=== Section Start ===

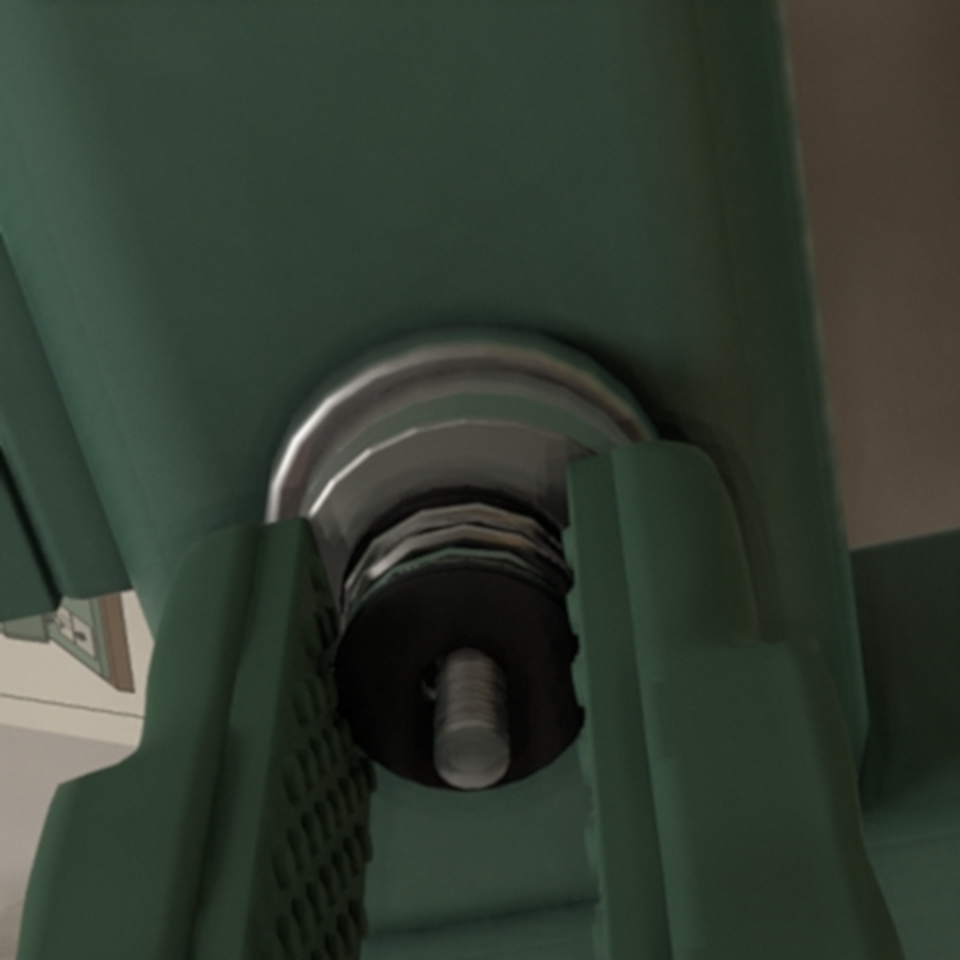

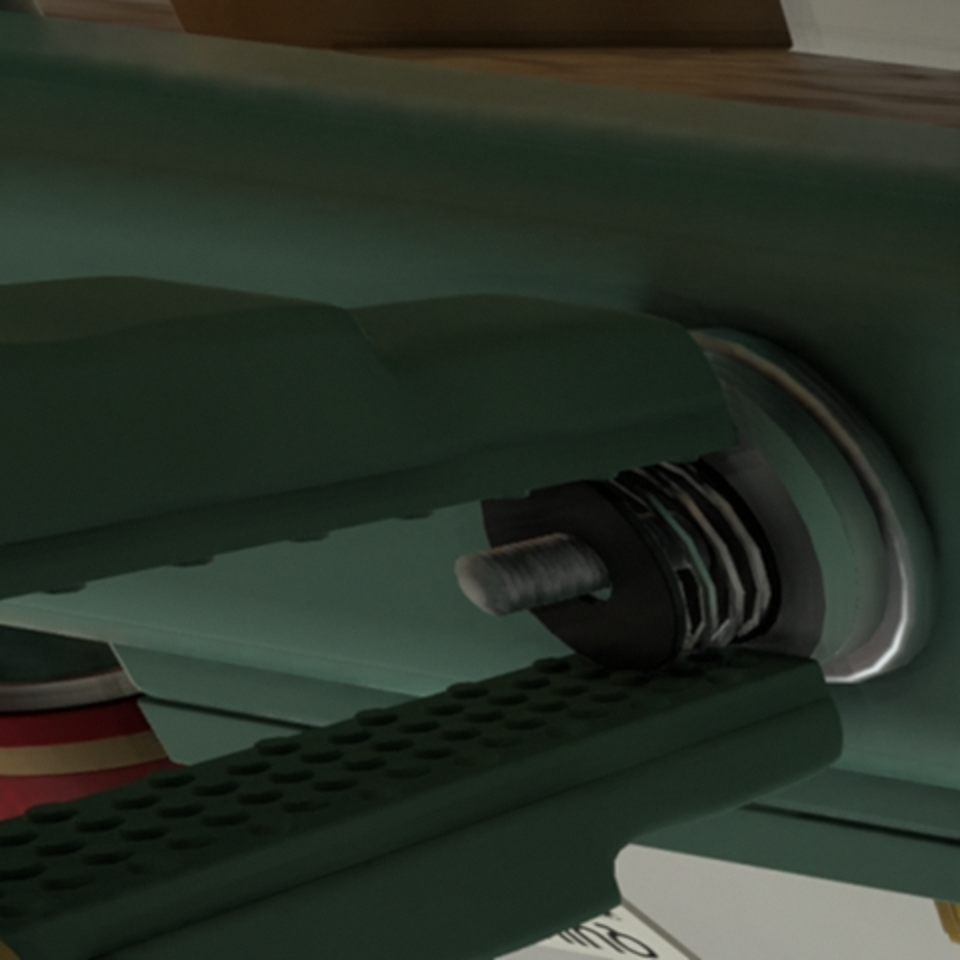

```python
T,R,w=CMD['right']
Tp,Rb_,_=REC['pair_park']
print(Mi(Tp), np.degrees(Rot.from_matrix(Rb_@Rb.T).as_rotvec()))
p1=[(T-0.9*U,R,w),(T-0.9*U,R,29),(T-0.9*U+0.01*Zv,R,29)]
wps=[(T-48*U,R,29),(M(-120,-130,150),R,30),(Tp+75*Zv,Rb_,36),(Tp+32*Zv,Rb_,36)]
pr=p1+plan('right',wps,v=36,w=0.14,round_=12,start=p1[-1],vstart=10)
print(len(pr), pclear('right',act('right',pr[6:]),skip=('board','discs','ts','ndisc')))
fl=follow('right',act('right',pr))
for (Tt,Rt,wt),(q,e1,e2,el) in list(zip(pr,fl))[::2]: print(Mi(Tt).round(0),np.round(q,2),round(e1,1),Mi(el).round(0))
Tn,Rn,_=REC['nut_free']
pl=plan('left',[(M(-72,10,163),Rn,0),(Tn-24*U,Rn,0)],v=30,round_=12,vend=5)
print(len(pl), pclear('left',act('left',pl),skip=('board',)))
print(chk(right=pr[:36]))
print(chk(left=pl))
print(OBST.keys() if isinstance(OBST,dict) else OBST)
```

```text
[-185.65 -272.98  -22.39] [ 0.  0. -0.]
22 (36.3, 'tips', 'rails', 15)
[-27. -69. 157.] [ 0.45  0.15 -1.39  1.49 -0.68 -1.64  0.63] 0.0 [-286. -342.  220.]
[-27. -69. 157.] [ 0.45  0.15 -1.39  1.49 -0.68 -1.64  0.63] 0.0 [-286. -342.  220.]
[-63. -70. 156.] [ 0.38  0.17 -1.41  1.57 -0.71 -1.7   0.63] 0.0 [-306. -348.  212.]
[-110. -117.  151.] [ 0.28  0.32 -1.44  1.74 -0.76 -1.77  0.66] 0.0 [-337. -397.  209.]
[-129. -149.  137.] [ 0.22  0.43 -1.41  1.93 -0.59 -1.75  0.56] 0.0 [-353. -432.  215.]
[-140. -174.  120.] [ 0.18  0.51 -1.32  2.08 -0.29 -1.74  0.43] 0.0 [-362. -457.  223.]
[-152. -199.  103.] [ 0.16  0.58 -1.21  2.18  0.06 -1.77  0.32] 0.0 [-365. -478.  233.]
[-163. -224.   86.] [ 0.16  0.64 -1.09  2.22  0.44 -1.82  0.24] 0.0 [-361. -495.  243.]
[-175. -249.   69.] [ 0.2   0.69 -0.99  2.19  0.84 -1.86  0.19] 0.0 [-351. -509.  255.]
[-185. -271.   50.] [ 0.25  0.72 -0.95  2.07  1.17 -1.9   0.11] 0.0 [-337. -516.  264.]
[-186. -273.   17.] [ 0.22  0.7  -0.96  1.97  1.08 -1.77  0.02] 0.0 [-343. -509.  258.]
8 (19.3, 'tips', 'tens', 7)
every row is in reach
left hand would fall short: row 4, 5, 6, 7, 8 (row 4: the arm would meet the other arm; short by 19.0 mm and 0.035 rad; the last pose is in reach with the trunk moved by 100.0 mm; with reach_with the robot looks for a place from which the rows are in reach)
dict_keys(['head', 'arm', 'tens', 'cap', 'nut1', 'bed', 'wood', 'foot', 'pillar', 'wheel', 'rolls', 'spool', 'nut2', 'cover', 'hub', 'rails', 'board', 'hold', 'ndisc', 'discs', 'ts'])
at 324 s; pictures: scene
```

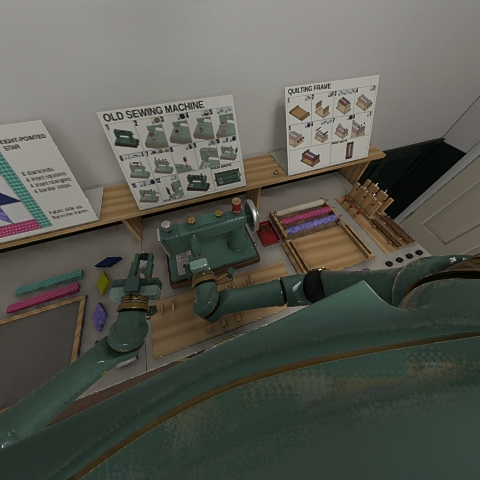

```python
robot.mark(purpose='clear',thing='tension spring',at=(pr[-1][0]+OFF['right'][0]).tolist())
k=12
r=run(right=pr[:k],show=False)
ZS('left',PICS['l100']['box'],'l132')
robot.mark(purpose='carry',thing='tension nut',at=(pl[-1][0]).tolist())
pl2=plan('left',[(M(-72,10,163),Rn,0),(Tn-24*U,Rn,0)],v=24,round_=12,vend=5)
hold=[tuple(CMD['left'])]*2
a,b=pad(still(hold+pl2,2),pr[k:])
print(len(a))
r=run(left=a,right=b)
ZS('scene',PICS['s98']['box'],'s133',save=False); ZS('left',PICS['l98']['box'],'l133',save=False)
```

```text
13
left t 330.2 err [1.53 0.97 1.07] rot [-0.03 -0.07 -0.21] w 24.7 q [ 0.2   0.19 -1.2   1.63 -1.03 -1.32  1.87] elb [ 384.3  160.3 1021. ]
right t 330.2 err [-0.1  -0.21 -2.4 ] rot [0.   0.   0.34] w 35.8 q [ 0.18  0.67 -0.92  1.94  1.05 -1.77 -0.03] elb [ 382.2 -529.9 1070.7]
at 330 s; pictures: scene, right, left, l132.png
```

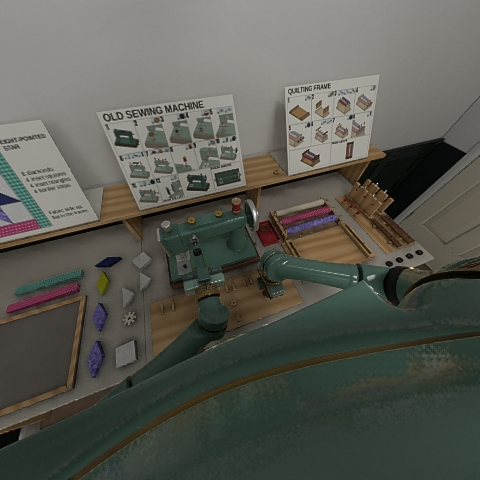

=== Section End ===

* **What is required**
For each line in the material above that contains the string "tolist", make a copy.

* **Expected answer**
robot.mark(purpose='clear',thing='tension spring',at=(pr[-1][0]+OFF['right'][0]).tolist())
robot.mark(purpose='carry',thing='tension nut',at=(pl[-1][0]).tolist())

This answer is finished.